When her uncle Asriel (Daniel Craig) decides to travel to the North Pole to study a strange phenomenon, Lyra (Dakota Blue Richards) wants to join him – but wouldn't let her. Frustrated, the young orphan tries to revolt but the enchanting Mrs. Coulter (Nicole Kidman) offers her a chance to travel north as her personal assistant. Gladly the girl accepts. While friends begin to disappear around her she prepares for the trip, equipped also with the Golden Compass, a strange device that could spell doom if it falls into the wrong hands. Soon however she finds out that the initially charming Mrs. Coulter is anything but friendly. Lyra escapes form her clutches and tries to make it to the North Pole on her own. Her first step is to find help in some of the locals, including Iorek Byrnison, a fearsome polar bear determined to pay back the injustice done to him by his own kind.

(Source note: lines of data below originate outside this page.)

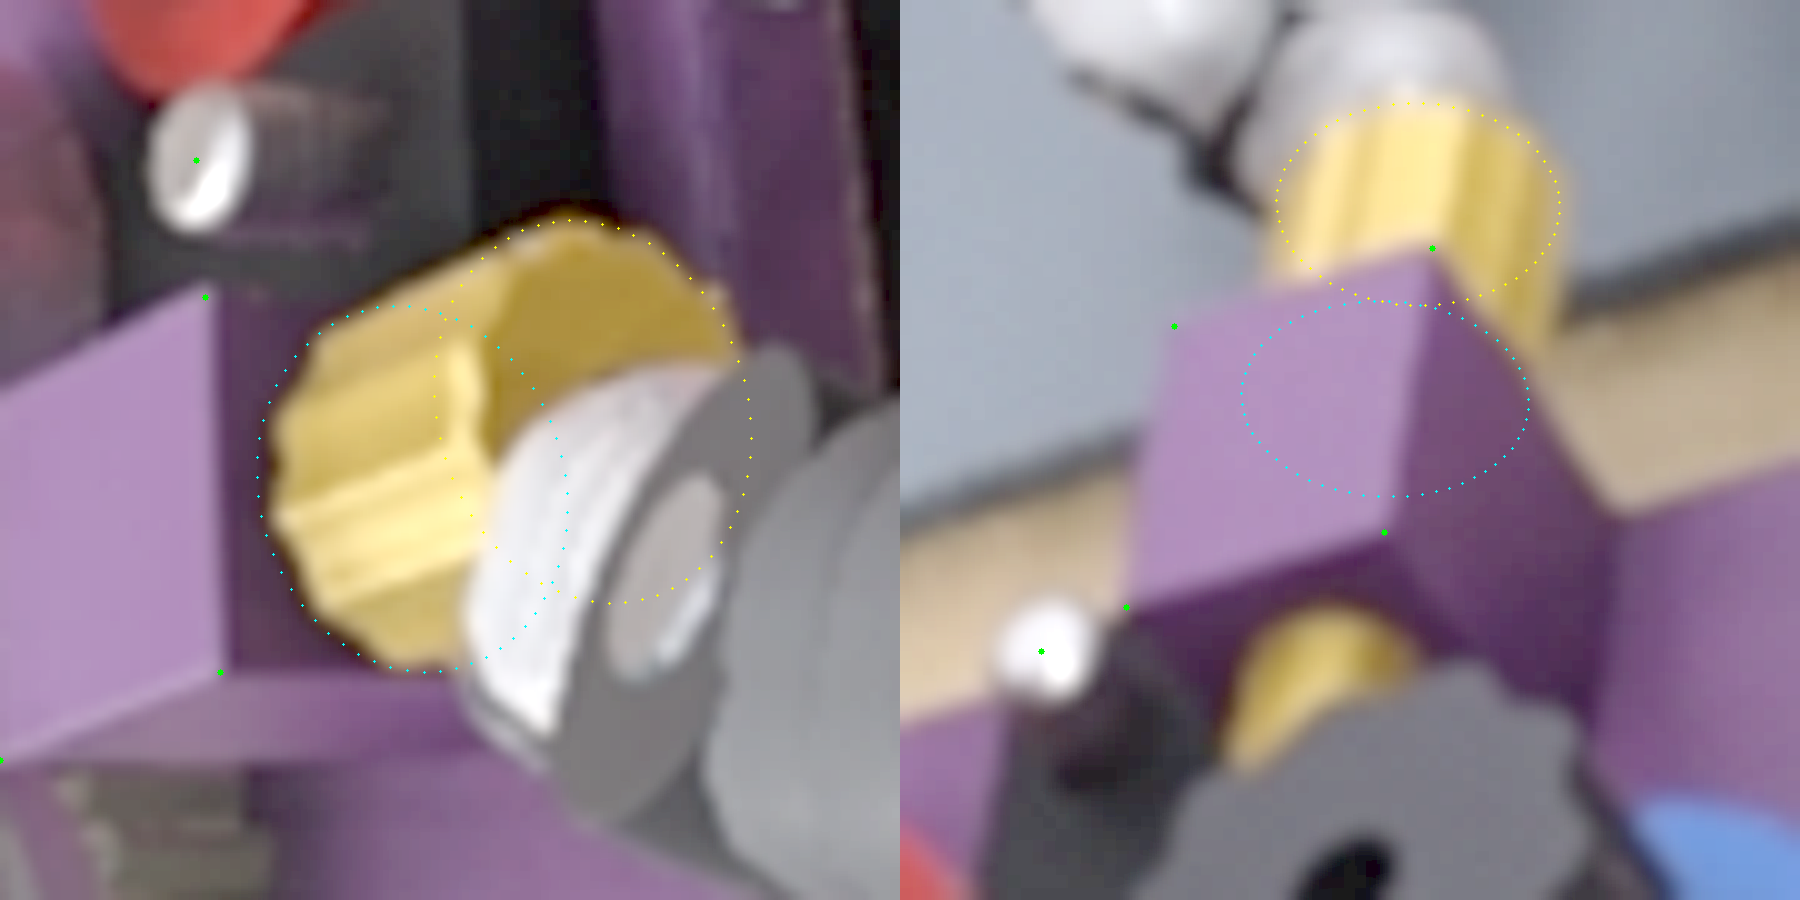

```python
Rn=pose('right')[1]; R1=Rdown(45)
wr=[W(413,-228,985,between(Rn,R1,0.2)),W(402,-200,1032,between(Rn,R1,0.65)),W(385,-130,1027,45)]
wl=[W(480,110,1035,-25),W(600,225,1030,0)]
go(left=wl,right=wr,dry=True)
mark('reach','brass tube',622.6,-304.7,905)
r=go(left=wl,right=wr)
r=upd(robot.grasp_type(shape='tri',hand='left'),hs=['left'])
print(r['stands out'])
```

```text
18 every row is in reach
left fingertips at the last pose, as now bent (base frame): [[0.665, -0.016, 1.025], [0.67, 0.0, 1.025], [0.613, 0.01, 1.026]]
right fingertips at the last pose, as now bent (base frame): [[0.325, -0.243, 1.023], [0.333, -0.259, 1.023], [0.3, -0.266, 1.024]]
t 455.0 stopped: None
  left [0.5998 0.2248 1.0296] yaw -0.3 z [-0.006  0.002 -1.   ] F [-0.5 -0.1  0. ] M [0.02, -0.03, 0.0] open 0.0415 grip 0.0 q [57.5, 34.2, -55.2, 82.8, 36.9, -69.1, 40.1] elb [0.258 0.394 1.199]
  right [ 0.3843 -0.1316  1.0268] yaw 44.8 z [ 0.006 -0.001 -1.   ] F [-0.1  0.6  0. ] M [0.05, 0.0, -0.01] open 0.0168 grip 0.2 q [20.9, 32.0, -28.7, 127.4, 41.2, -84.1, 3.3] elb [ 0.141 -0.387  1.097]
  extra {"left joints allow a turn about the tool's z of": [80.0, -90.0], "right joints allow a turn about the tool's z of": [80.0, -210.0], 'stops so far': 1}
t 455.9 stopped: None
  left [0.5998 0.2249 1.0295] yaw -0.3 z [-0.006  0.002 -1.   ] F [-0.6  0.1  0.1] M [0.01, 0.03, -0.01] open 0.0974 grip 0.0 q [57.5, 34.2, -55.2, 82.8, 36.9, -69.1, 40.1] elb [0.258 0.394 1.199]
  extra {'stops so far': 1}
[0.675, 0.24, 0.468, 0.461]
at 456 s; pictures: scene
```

"The Golden Compass" is an epic story that doesn't spend a lot of time dawdling to set up background story. After only a few short minutes the story pulls the viewer into a maelstrom of events that propel the story forward and into its magical world. Adapted from a children's book, the story is not as complex as it may seem though I found some of the themes a bit grown-up for children's books. Nonetheless the story works wonderfully and the movie's great visual effects bring to life an enchanting world full of suspense, adventure and action.
I was not familiar with the books and as such I was taken by surprise by the film's open-endedness. I am sure many viewers will feel the same way. In a sense, the movie seems to end in the middle of the story. One the one hand this is a good thing as it make you want to see more, setting up the sequel quite nicely. On the other hand it leaves you staring at the screen going "What?" at the unsatisfactory ending of the film.
All that aside however, "The Golden Compass" is a magical movie that features great characters. Nicole Kidman's icy performance as Mrs. Coulter is surpassed only by Sam Elliott's wonderfully warm Lee Scoresby, and, of course, Sir Ian McKellen's voice talents as the mighty polar bear Iorek.
As soon as you pop this disc in your Blu-Ray player you will be treated to nothing but the best. The film features an incredibly detailed transfer that is unbelievably sharp. However, one has to keep in mind that the film also has a rather "synthetic" and stylized look. It is easy to mistake the smooth silkiness of some of the shots for lack of detail when in fact it was clearly an artistic decision. Especially in the movie's close-ups of the characters you will notice a look that resembles magazine glamour shots. This idealized look may not be everyone's bag, but for what it is, it has been done wonderfully well.
Since the movie also employs excessive computer graphics, the look of the backdrops is also tilted towards the artistic rather than the realistic. This look will not necessarily agree with all viewers but it makes for a tremendous presentation high definition as every little detail is reproduced with staggering clarity. I am not much of a fan of computer-generated animals, as many of you may know, but for some reason the articulate polar bears in this story worked very well for me.
Solid black levels and strong, vibrant colors make "The Golden Compass" truly wonderful to behold.
The audio on the release is presented in a 7.1 channel DTS Lossless Master Audio format, and there is absolutely nothing I can say other than that it is perfect. Reproducing the original mix of the film in uncompressed format, you have an exact replication of the track without any flaws or detractors.
New Line is well known for their quality bonus materials and "The Golden Compass" does not disappoint either. It starts with a great commentary track by writer Chris Weitz who adapted the screenplay from the original novel. He talks in-depth about his approach to the material and how he had to make certain changes to accommodate the different medium. It is an elaborate commentary with a wealth of information.
On the second disc of the release you will find a treasure trove of other materials. No less than eleven featurettes document all aspects of the film and the production. Whether you're interested in the movie's music, the costumes, the adaptation form the novel, the cast or characters, the world or the special effects, there is a featurette for everything. All these featurettes – most of them running around 15-20 minutes in length – are presented in high definition, making for great viewing.
In addition you will find the movie's theatrical trailers on the disc as well as a photo gallery.
"The Golden Compass" has a lot of subtext and undertones and sadly most of these themes have been given more attention in the press than the film itself. I just wish the Catholic Church would just shut up for once and stop pretending being the sole and omnipresent good in this world. If you watch the film for what it is – an adolescent adventure in a fantasy world – it works very well. Sadly, the film flopped pretty badly at the box office making a sequel rather questionable at this point. Without a sequel however, the value of this film is becoming naught as well, as it has no real ending. Still, if you want to escape into a magical world for 2 hours, "The Golden Compass" may just show you the way.